In honor of National Pie Day today, here is a guest post from my sister, Heather. (I don’t bake much, and I love guest posts almost as much as I love pie.) She was in charge of pies this year for Thanksgiving, and let’s just say she really hit it out of the park. Her Apple Butter Custard Pie was a creamy and delicious addition to the already impressive dessert lineup. It takes a seasoned baker to invent a pie recipe, especially one made from homemade apple butter!
Take it away, Heather:
“A few weeks ago, I was the recipient of what seemed like a bushel of Granny Smith apples from a friend’s backyard tree. (I admit to not knowing exactly what quantity constitutes a “bushel,” but let’s just say it was a lot of apples.) We snacked on the tart, small green apples for a week, and — although I’m not a big fan of cooked apples myself — I baked a pretty good apple pie. What remained still felt like a bushel of apples.
After looking around for something to do with the remaining apples, I settled on apple butter, which I’ve never tried to make but is the one cooked-apple thing I really do love.

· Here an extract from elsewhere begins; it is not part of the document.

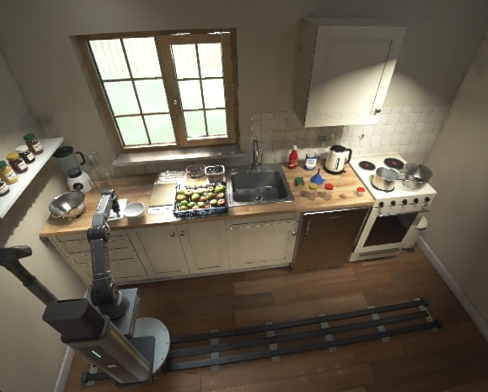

Here’s my recipe, culled from several versions I found in my cookbooks. Not only is this apple butter delicious on toast, it is also divine warmed and poured over vanilla ice cream (and of course in a pie, see below).
Homemade Apple Butter
5 lbs. (or more) unpeeled apples, cored and roughly chopped (enough to fill your large crock pot to almost overflowing)

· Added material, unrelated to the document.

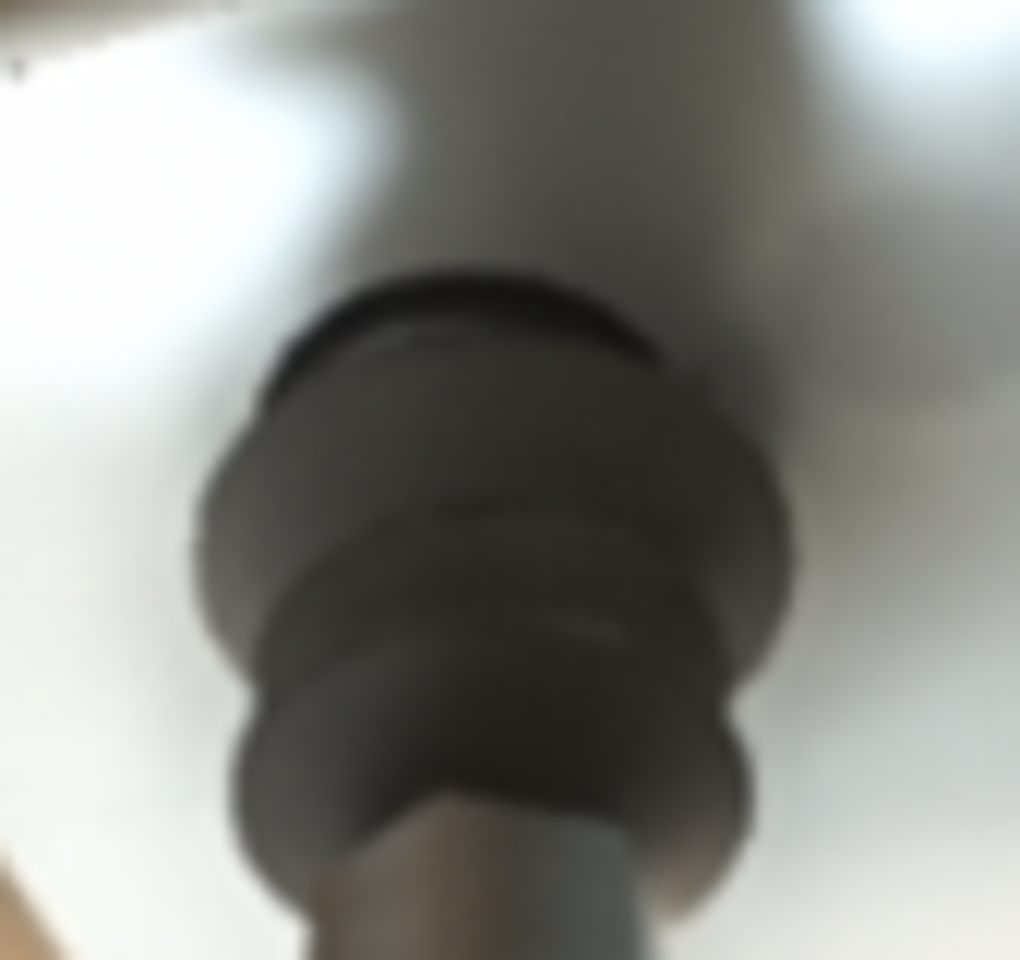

4 cups organic sugar (I also think brown sugar would be great)
2 tsp. ground cinnamon
Pinch freshly ground nutmeg, to taste
1/4 tsp. salt
Place the apples in the crock pot, mound up as high as you can. Mix the sugar, cinnamon, nutmeg, and salt. Pour the mixture over the apples in the slow cooker and mix well. Cover and cook on high for 1 hour, then reduce the heat to low and cook 9-11 hours, stirring occasionally, until the mixture is thickened and dark brown. Use an immersion blender (or a lot of elbow grease and a whisk) to blend the mixture until smooth and creamy.
This recipe makes a lot of apple butter. I gave jars to my mom, my in-laws, my colleagues at the Tattered Cover, and the friend who gave me the apples (but not to my loving older sister). And since I was on pie duty for Thanksgiving, I decided to attempt making a pie with it (in addition to the maple pumpkin, sweet potato, and bourbon pecan that were already on the menu). I used a basic pumpkin pie recipe, replacing the pumpkin, spices, and sugar with the apple butter. I also added an extra egg, to make sure the custard was nice and thick. It was only an experiment, but it was a huge success; even the kids loved it!
Apple Butter Custard Pie
1 9-inch pie crust (I love the recipe for pie crust in “Baking Illustrated” by the Cooks Illustrated folks, and you can find un-hydrogenated, organic, vegetarian shortening at Whole Foods)
3 large eggs
2 cups apple butter (My homemade apple butter was a little thin, so I let it drain for a couple of hours in cheese cloth. You can also use store-bought organic apple butter.)
1/2 tsp. kosher salt
1 cup heavy cream
Heavy whipping cream, sugar, and vanilla extract for topping.
Set an oven rack in the lower half of your oven and preheat to 350. Whisk together the eggs, apple butter, salt, and cream and pour into crust-lined pie dish. Bake until the center is set (but not really firm), about 60-70 minutes. Let cool to room temperature before serving. Top with freshly whipped cream, sweetened with a little sugar and vanilla.
Hmmm, since it’s National Pie Day and I’ve got pie on the brain, I just might make a potpie for dinner!”